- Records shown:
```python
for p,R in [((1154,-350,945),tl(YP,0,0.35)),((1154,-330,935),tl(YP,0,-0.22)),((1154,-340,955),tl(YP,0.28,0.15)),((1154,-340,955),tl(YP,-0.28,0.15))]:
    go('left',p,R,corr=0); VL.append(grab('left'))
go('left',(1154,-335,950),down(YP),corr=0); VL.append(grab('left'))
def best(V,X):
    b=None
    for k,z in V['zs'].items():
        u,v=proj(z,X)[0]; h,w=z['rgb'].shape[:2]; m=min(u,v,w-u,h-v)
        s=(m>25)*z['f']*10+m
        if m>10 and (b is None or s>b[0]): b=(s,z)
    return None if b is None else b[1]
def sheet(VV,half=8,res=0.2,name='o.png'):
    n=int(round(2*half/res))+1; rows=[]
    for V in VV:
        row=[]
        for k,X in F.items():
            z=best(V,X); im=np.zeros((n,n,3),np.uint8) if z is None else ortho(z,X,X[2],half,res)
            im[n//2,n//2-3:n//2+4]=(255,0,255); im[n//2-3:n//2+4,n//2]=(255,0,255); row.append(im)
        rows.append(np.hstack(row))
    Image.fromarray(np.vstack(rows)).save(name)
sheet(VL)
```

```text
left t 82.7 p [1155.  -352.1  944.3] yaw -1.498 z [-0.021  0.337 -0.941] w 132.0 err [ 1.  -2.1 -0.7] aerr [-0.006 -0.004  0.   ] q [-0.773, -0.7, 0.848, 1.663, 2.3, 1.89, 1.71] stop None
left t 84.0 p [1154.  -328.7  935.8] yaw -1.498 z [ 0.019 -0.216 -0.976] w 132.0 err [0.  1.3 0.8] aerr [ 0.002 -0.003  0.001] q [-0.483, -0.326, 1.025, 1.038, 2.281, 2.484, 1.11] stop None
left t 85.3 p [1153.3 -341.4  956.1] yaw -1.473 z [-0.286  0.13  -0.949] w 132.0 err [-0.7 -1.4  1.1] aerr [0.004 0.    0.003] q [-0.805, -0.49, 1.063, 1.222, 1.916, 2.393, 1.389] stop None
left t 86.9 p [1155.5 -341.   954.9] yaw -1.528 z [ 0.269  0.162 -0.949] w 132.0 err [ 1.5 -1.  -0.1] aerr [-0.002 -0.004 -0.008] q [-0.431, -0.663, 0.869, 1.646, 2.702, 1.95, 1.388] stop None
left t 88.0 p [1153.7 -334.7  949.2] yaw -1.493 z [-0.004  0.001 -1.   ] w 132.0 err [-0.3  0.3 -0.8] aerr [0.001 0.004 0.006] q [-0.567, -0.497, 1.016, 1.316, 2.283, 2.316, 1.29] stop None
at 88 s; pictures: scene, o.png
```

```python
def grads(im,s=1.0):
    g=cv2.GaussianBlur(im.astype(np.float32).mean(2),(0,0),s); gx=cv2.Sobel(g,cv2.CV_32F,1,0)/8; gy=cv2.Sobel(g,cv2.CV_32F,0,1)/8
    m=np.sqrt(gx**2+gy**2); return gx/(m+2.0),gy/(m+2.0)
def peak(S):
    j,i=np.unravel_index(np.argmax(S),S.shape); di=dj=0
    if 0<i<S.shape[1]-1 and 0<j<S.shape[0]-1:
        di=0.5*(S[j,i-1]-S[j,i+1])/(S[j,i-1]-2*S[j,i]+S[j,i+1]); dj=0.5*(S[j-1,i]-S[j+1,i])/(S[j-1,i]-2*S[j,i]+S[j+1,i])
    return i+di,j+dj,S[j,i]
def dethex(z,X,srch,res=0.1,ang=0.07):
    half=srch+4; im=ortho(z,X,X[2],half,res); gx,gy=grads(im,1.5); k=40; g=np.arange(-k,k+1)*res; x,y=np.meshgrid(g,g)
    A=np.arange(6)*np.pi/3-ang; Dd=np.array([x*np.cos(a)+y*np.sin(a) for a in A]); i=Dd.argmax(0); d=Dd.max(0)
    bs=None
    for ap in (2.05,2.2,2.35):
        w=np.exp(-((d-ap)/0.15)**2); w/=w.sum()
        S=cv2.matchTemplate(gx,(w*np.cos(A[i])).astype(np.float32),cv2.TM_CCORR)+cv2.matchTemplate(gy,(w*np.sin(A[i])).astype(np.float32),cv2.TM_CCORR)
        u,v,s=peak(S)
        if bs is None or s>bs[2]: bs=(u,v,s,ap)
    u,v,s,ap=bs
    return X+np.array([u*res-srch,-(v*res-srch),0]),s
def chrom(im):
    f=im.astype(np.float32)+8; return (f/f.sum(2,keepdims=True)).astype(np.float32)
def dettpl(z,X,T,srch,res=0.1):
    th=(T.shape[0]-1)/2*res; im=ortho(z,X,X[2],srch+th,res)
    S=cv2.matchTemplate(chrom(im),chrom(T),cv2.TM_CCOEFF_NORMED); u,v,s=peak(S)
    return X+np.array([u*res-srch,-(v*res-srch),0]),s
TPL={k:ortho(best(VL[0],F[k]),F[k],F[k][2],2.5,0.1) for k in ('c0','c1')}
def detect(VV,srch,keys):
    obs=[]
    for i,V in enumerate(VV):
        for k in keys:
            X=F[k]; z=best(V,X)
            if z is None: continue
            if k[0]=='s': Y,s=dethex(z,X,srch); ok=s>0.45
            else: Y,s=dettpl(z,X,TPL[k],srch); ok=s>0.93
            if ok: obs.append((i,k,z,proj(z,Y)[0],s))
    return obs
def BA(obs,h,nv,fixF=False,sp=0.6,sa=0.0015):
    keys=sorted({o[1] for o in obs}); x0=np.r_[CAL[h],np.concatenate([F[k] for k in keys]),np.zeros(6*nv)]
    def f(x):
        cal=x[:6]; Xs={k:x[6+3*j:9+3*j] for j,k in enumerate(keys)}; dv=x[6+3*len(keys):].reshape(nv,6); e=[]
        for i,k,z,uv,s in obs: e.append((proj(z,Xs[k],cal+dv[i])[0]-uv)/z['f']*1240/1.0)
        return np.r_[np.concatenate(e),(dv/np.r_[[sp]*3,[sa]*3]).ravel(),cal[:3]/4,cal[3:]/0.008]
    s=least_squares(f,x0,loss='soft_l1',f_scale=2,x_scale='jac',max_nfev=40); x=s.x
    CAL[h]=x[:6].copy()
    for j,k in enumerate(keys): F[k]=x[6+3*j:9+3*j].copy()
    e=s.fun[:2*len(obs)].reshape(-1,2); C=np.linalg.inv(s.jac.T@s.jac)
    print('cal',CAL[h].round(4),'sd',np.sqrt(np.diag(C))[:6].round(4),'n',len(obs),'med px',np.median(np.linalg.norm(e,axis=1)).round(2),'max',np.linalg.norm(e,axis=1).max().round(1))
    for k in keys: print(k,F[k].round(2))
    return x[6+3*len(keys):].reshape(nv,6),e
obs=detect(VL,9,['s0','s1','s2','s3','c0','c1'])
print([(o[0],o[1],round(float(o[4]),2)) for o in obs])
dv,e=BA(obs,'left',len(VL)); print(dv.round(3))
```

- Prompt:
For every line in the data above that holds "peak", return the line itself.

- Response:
def peak(S):
        u,v,s=peak(S)
    S=cv2.matchTemplate(chrom(im),chrom(T),cv2.TM_CCOEFF_NORMED); u,v,s=peak(S)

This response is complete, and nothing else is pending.